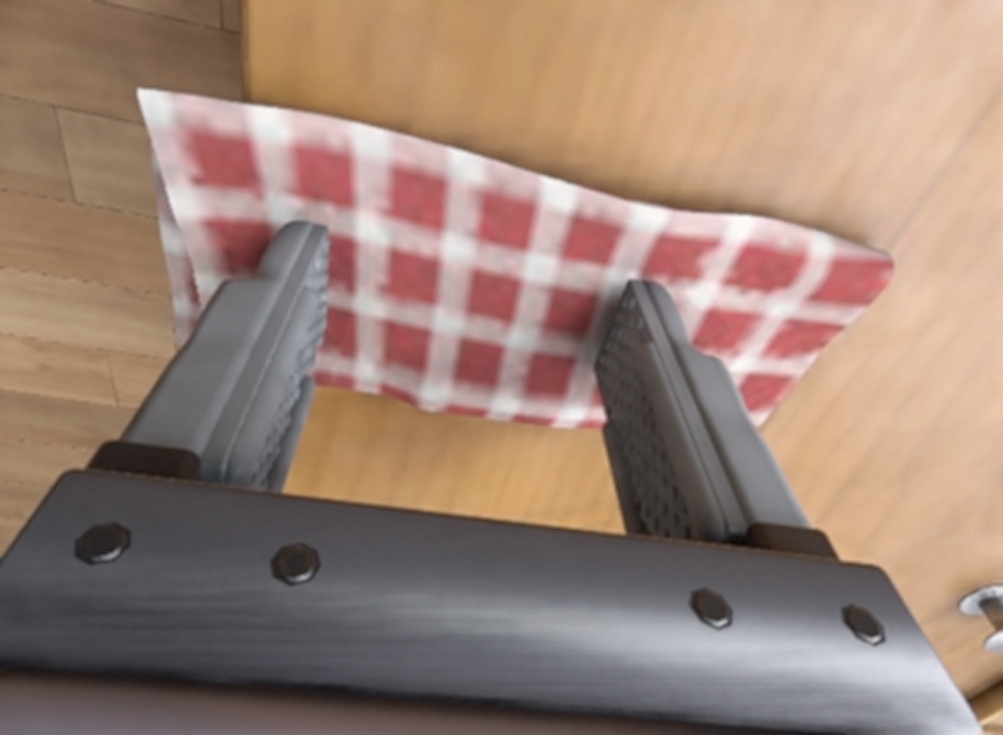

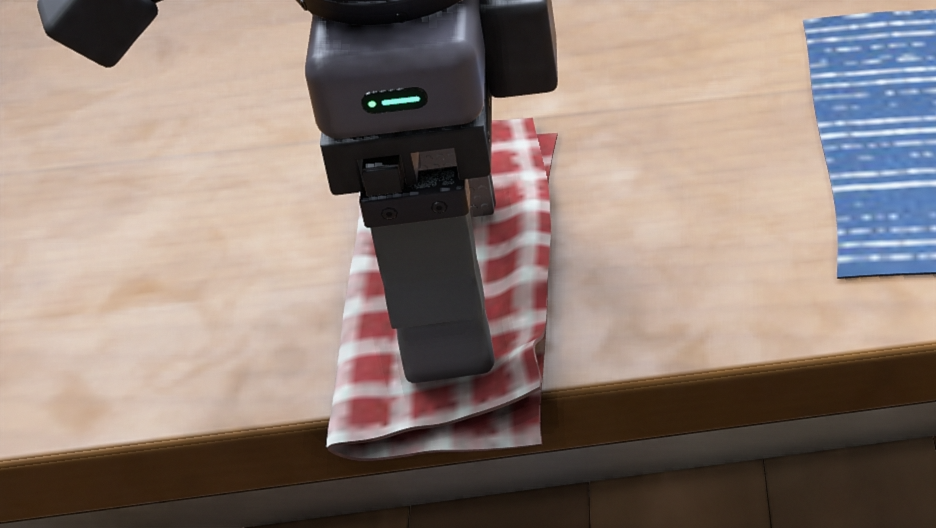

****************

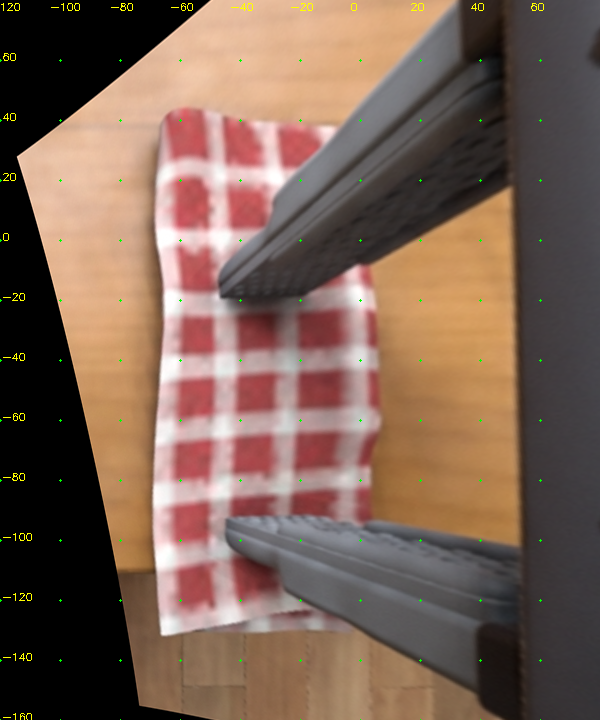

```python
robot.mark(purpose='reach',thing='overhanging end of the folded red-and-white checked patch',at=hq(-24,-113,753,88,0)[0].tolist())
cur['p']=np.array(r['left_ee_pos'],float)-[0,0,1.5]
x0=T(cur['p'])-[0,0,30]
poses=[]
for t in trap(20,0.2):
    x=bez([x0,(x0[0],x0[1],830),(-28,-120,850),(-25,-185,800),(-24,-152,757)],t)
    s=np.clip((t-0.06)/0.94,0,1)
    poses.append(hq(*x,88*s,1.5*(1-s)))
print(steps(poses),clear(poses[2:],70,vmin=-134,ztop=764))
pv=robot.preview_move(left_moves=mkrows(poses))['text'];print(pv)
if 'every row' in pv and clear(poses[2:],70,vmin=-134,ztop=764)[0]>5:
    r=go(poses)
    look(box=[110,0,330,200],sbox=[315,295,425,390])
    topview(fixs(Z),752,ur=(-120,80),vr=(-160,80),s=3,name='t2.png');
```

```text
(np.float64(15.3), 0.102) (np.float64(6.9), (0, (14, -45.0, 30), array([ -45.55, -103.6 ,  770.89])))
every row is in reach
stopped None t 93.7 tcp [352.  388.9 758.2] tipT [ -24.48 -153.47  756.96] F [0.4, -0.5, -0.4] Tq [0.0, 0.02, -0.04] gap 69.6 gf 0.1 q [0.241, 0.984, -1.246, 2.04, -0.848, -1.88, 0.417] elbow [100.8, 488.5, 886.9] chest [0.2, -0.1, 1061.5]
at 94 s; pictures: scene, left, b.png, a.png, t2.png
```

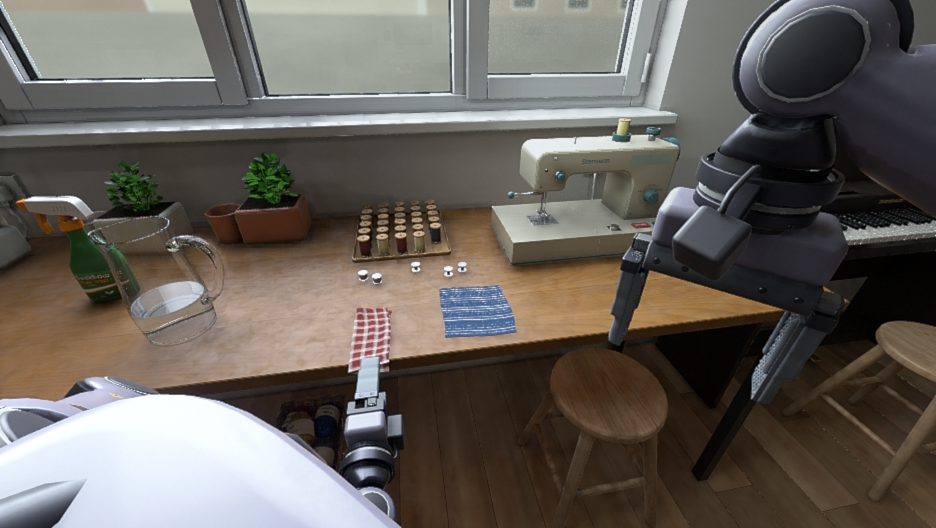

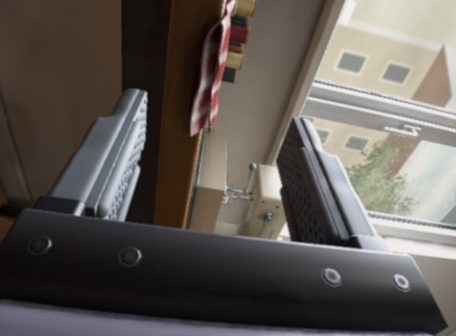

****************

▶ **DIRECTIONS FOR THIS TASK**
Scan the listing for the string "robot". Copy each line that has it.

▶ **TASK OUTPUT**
robot.mark(purpose='reach',thing='overhanging end of the folded red-and-white checked patch',at=hq(-24,-113,753,88,0)[0].tolist())
pv=robot.preview_move(left_moves=mkrows(poses))['text'];print(pv)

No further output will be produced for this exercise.